En paralelo, Giana había sido recibida con aparente calidez en la zona noble, ahora convertida en la prometida de Manuel. Pero la realidad era mucho más cruel. La joven, exsirvienta, había caído en una trampa cuidadosamente tendida por Cruz, sin saber que detrás de las sonrisas y palabras amables se escondía una prisión dorada. Giana se hallaba ahora encerrada en una habitación lujosa pero fría, prisionera de un estatus que la ahogaba.
El personal de servicio sentía su ausencia como una pérdida familiar. Candela, Teresa, Simona… todas experimentaban una mezcla de orgullo y tristeza. Giana había ascendido, sí, pero eso implicaba una separación irreversible. Petra, más pragmática, comentó que ahora Giana pertenecía a otra clase. Sin embargo, en las miradas y los silencios, se sentía el cariño genuino que habían tenido por ella.
Samuel, aprovechando el ambiente tenso, comenzó a sembrar discordia. Insinuó que Giana ya no era una de ellos, que pronto se olvidaría de sus orígenes y que las diferencias sociales eran irreconciliables. Sus palabras, llenas de veneno, dejaron una estela de incomodidad, envidia y resentimiento.
Justo en ese clima cargado, ocurrió algo inesperado: la misteriosa desaparición de una cruz valiosa dentro del palacio encendió las alarmas. Todos sospechaban, pero solo María Fernández sabía la verdad. Había visto con sus propios ojos al ladrón: el padre Samuel. No obstante, el miedo la paralizaba. Denunciarlo significaba poner en riesgo su vida y la de sus seres queridos. Mientras tanto, el sacerdote seguía comportándose de forma cada vez más arrogante, incluso llegó a burlarse de quienes lloraban la partida de Giana, diciendo que ahora era una señora y pronto la olvidarían. Aquello indignó a muchos.
Por otro lado, Martina convertía su dolor en fuerza. Al descubrir que el conde Ayala era el padre del hijo perdido de Petra, supo que tenía en sus manos una verdad devastadora. Decidió usarla. Se acercó a Petra con una propuesta clara: unirse para desenmascararlo. Petra dudaba. Enfrentar al conde era un riesgo enorme. Pero Martina estaba decidida. Si no actuaban ahora, ese hombre seguiría destruyendo vidas.
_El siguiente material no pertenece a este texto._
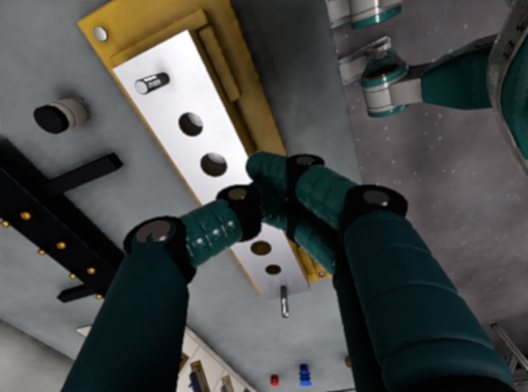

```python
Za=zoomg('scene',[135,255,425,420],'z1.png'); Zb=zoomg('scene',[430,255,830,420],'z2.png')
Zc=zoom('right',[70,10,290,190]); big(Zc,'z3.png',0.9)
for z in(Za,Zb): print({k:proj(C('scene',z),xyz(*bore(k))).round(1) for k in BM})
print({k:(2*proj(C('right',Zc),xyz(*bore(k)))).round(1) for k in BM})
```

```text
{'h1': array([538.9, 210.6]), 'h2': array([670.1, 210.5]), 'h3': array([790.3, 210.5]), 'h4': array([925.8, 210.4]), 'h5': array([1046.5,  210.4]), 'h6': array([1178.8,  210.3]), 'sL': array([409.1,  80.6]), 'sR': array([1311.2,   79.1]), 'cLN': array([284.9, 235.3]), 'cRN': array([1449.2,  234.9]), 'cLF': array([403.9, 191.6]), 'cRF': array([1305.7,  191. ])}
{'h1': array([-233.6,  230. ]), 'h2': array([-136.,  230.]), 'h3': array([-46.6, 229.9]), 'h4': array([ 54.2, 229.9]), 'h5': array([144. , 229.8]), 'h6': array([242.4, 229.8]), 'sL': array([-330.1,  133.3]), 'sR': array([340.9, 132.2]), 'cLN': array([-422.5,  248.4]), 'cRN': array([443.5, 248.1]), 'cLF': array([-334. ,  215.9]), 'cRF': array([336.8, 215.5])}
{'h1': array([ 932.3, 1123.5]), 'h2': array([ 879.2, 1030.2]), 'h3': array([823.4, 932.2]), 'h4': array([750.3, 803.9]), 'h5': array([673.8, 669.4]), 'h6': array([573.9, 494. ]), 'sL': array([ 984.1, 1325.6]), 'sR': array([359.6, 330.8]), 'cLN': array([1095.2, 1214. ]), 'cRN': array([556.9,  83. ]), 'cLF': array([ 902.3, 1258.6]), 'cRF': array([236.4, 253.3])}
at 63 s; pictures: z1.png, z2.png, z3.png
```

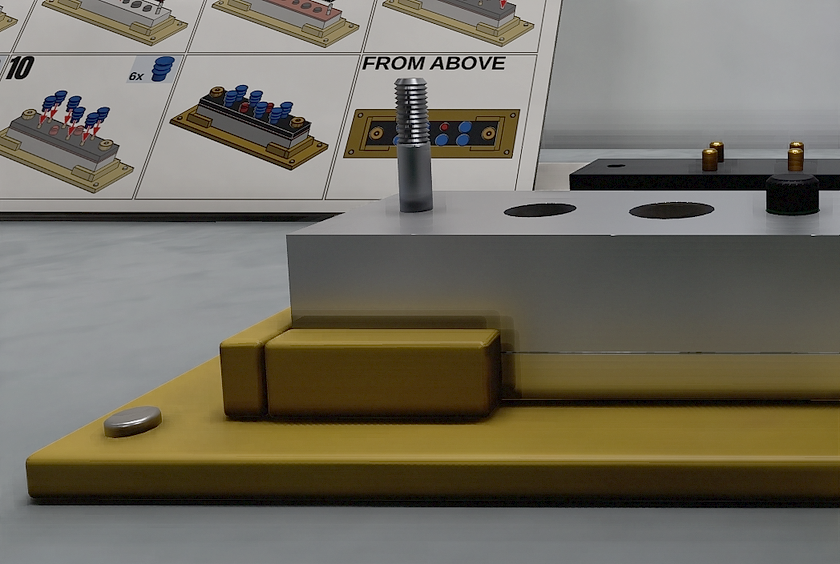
Así, sellaron una alianza temeraria, nacida del dolor y del deseo de justicia. Martina necesitaba cada detalle: cómo comenzó todo entre Petra y Ayala, cómo terminó con la muerte de Feliciano. Quería reconstruir la historia completa para acabar con él.
La joven Giana, por su parte, intentaba adaptarse a su nueva vida, decidida a no doblegarse ante los caprichos de Cruz. Pero la lucha recién comenzaba. ¿Será capaz de proteger su amor por Manuel en medio de esta jaula dorada? ¿Hasta dónde llegará Cruz en su guerra contra los duques? ¿Y Martina y Petra lograrán su venganza?
No te pierdas el próximo capítulo. Lo que se avecina es un auténtico torbellino de emociones, traiciones y revelaciones. Nada volverá a ser como antes en La Promesa.